Feb 19, 2013 23:37
Well, I never thought I would be in the place of so many other unfortunate Americans, but here I am, a new addition to the unemployment numbers.
Can I just say, what a ridiculous process filing for unemployment is? You file online, wait 10 days to be notified to list your resume on the state jobs website, in my case CALJobs. Once you've completed that process, you receive another mailed notice to verify if you could have worked during the time you initially filed and then to advise EDD where you applied to during their listed weekly time frames. Now, I'm not saying they shouldn't keep track of how diligent you are at finding new work, that you are legitimately looking for work, but snail mail? In this day? It is kind of refreshing, but at the same time why can't they just have you do this online? Your able to apply online, why not fill out these weekly updates. So now, we're at the place where your pretty sure you're getting unemployment, I mean they sent you the forms, had you upload your resume, you have to send it back and wait to receive a check in the next 10 days. Do you think any of these forms you fill out might actually give you a dollar amount? That they will explain to you what you can expect to get and attempt to budget with? The answer is, no. No, you are not told on that form what to expect.

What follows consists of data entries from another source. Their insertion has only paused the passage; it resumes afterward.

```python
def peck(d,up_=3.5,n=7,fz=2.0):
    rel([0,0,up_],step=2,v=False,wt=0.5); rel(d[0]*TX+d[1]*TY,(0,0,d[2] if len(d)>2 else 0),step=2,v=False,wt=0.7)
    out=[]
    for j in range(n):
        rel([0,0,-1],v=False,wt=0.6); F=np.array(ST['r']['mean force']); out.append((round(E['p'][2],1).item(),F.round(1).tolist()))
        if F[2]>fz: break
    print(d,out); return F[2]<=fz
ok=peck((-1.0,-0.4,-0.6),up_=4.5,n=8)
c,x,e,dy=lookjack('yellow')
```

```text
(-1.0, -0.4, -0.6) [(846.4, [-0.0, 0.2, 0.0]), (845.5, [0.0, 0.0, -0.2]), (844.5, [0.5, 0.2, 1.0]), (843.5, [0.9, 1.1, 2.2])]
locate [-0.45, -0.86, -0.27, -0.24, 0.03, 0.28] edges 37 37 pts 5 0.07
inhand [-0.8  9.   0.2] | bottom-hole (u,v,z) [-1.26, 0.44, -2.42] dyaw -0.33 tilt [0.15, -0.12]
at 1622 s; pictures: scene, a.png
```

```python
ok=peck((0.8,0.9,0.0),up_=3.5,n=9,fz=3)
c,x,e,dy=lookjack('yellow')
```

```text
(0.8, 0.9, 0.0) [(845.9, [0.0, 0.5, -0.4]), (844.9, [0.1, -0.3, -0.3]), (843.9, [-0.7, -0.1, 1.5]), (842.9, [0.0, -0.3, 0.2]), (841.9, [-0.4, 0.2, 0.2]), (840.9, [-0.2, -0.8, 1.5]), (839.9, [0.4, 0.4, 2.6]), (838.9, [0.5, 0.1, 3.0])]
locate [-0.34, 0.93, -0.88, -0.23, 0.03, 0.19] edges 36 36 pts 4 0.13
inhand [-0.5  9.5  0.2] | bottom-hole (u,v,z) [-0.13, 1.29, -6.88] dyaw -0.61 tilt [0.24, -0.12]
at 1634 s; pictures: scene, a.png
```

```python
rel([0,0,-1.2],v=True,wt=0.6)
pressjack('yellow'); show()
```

In my case, as well as many others who file for Unemployment, you are asked to fill out the last 18 months of work history to determine what you should get as your pay. Considering I worked at a shoe store just over minimum wage, part time(for pretty crappy hours I might add) then full time 40 hour weeks and then moved to a salary job, I have no idea how they are going to calculate what I will be getting. Also, I have two credit card payments coming up! Time in a wasting.
On the positive, I filed my taxes, yay! And I mean the yay in a non-sarcastic way. For the first time since I was like 20, I do not owe the state anything over $50 and I am getting a nice refund, at least what I consider to be a nice refund. I've already worked it out and believe it to be spent. Two large credit card payments and a car payment, with some play money left over. . . Part of me wants to just do something fun, though. I always do the right thing, the things that make sense, I don't go out and buy a TV or a new laptop (although this really should be the time I do that). No, I've made plans for my money, ones that make sense that are the smart thing to do, I mean I try to be smart with my money a lot of the time, but lets be honest. If I were so good with my money I would not have so much debt like I do right now...
Moving right along.
With all my free time at home now, I was really hoping I would be super productive, have my room in a crazy Pinterest styled organization. Alas, half of the amazing things you see on Pinterest cost money, no matter what they say, and that is exactly what I am lacking at this moment. I'm also lonely. Sure, my mom and nana are here too. But, my mom stays cooped up in her room 90% of the day, my nana sits in the living room watching TV and crocheting or doing cross stitch embroidery. Me, I try and help out at the house, but after week 2 of being home all day every day, I got tired of doing it. Annoyed that what ever I was doing didn't seem to keep the house clean. I mean, is this what parents, mothers, feel like with kids? If so,I don't think I'll be hopping on that train any time soon. Of course, for that particular train you need a man in your life, of which I have none.
That's the other thing. All this free time to go out and do things, but things cost money, so it's not like I can go out and meet someone. Plus, I'm so far away from the friends I would go out with, from the places I would go out to! Maybe I should take up waitressing. I thought about that tonight. I wouldn't be making near what I did at any of my other jobs, minus the retail shoe store, so I can keep my EDD...maybe that's how I can meet a guy. Most of the time though, a guy I think is cute has a girlfriend, and the ones I think are just cute but wouldn't necessarily date are into me. What is that about? Good lord, this is going to turn into a rant...but that's what this is for right? It is a journal, right? So, who cares what I write, it's not like anyone I know is going to read it anyway. Most of them, if any of them, minus CK, she's on here, know about this journal.
Well for my first entry for 2013, I feel a little better. Writing it out usually helps me, it's not as personal as when I'm physically hand writing in a journal, but this is faster. Sometimes my mind goes so fast that my hand can't keep up and then my writing doesn't make any sense at all. At some point in my life or in the next few months, I want to be able to go back and read through my thoughts. See what goals and ambitions I had for myself and then see what I've done to accomplish them or get closer to those goals.